For nurse executives, the way forward is contingent on seven strategic imperatives.
1. Proactively shape nursing workforce policies to focus on career satisfaction and advancement.
Even before Covid-19, burnout, workplace violence and other issues affected nurses’ professional satisfaction and willingness to continue working. Providing opportunities to rotate among units and pursue lifelong learning can positively impact the retention of nurses, but the overall focus has to be all encompassing—physical and mental well-being. Going forward, nurse leaders must recognize the need for building resiliency into the workforce and stay aligned with nurses’ priorities of reducing burnout, maintaining a safe work environment and optimizing competencies.
2. Formalize alternative care-delivery models to enable an agile and flexible workforce.
Once the virus exposed gaps and shortages, a redirect was necessary—forming tiered teams and utilizing nurses and other care professionals from other disciplines, units, hospitals and areas.
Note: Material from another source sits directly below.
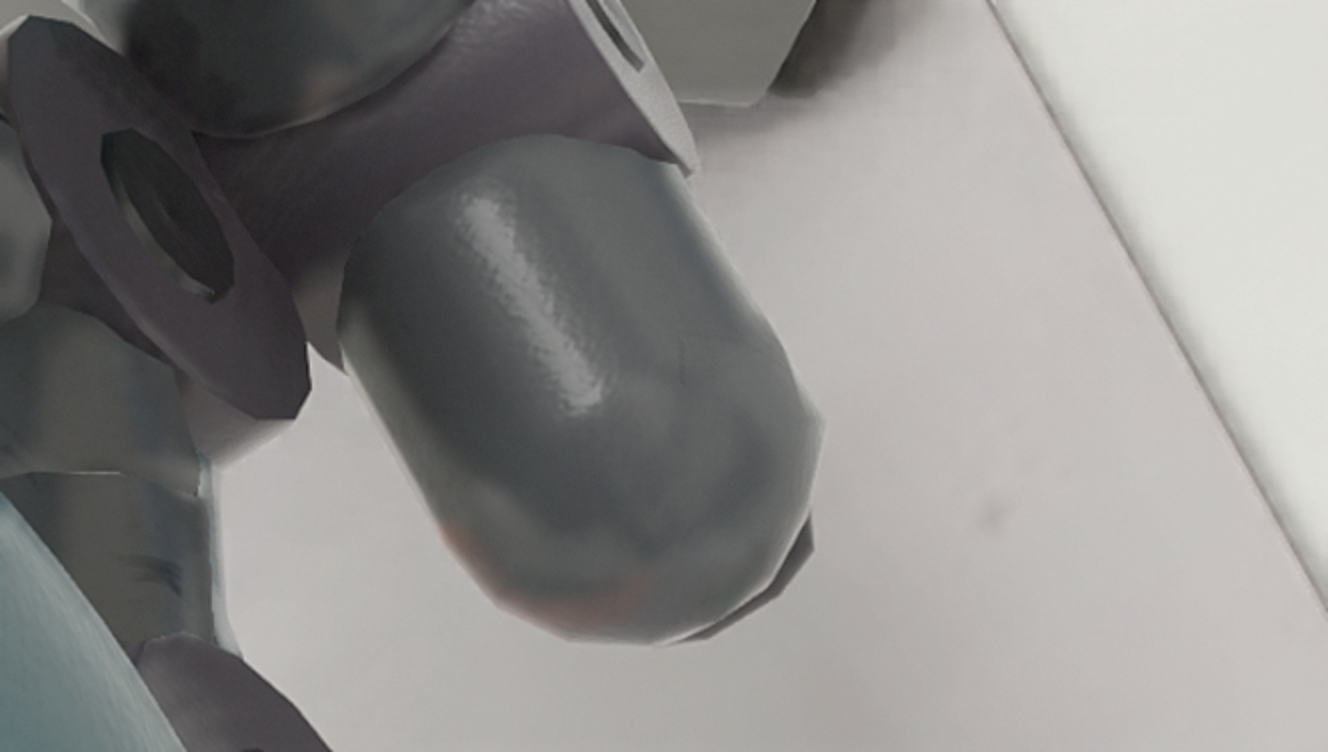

To keep these synergies going, nurse leaders must push for the implementation of flexible alternative care models, look for cross-training opportunities across like units and utilize better “rapid onboarding.”
3. Engage in health policy to advance the use of nurse-led telehealth models.
With its ability to safely and securely address patient needs, telehealth is here to stay. Since only 24% of U.S. healthcare organizations had existing virtual care programs in January 2020, nurse leaders can advocate for putting Telehealth programs in place in order to facilitate access to care.
4. Build social determinants of health (SDoH) into the bones of interdisciplinary care-delivery models.
Having a 360-degree view of patients can impact outcomes, so nurse executives can drive for including determinants such as financial situation, social support, access to care, housing and food security and transportation ability in the patient record. Then all healthcare team members can work to connect patients to resources and adapt an interdisciplinary plan of care accordingly.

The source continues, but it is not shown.